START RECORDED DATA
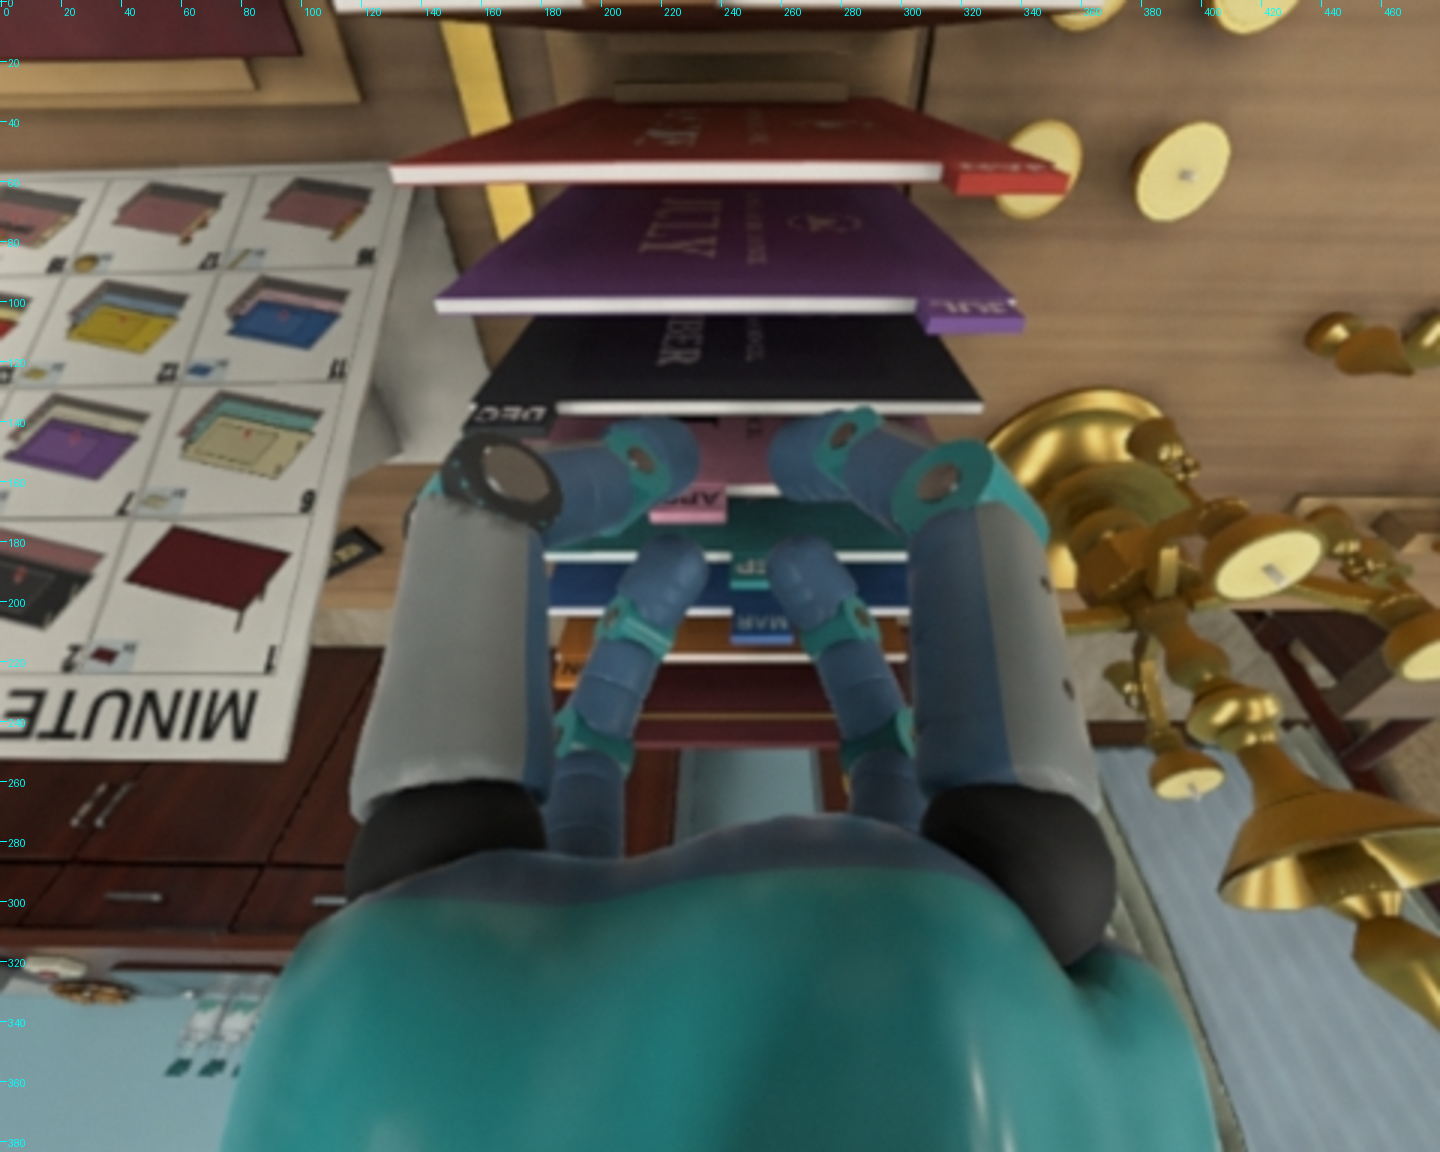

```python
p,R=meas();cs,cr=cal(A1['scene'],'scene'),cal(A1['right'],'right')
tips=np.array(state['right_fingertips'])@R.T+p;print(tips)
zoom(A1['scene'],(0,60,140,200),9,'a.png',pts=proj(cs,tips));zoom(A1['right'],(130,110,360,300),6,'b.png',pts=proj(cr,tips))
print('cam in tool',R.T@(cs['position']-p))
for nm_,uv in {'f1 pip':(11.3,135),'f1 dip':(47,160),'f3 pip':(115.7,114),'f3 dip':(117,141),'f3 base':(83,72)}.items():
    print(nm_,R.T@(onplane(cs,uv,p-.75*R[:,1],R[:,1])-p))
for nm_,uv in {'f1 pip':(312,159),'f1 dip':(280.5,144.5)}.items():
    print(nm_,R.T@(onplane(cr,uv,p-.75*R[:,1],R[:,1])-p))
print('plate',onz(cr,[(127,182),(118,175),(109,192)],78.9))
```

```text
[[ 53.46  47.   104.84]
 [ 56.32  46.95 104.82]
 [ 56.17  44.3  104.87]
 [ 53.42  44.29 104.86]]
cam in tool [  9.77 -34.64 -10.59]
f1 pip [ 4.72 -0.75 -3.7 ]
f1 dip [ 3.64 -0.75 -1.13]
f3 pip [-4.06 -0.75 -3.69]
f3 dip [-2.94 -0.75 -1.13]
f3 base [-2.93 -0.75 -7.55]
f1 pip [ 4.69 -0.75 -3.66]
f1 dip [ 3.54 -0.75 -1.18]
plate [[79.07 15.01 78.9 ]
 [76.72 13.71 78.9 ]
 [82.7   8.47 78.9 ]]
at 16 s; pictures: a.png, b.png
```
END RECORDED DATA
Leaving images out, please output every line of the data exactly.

```python
p,R=meas();cs,cr=cal(A1['scene'],'scene'),cal(A1['right'],'right')
tips=np.array(state['right_fingertips'])@R.T+p;print(tips)
zoom(A1['scene'],(0,60,140,200),9,'a.png',pts=proj(cs,tips));zoom(A1['right'],(130,110,360,300),6,'b.png',pts=proj(cr,tips))
print('cam in tool',R.T@(cs['position']-p))
for nm_,uv in {'f1 pip':(11.3,135),'f1 dip':(47,160),'f3 pip':(115.7,114),'f3 dip':(117,141),'f3 base':(83,72)}.items():
    print(nm_,R.T@(onplane(cs,uv,p-.75*R[:,1],R[:,1])-p))
for nm_,uv in {'f1 pip':(312,159),'f1 dip':(280.5,144.5)}.items():
    print(nm_,R.T@(onplane(cr,uv,p-.75*R[:,1],R[:,1])-p))
print('plate',onz(cr,[(127,182),(118,175),(109,192)],78.9))
```

```text
[[ 53.46  47.   104.84]
 [ 56.32  46.95 104.82]
 [ 56.17  44.3  104.87]
 [ 53.42  44.29 104.86]]
cam in tool [  9.77 -34.64 -10.59]
f1 pip [ 4.72 -0.75 -3.7 ]
f1 dip [ 3.64 -0.75 -1.13]
f3 pip [-4.06 -0.75 -3.69]
f3 dip [-2.94 -0.75 -1.13]
f3 base [-2.93 -0.75 -7.55]
f1 pip [ 4.69 -0.75 -3.66]
f1 dip [ 3.54 -0.75 -1.18]
plate [[79.07 15.01 78.9 ]
 [76.72 13.71 78.9 ]
 [82.7   8.47 78.9 ]]
at 16 s; pictures: a.png, b.png
```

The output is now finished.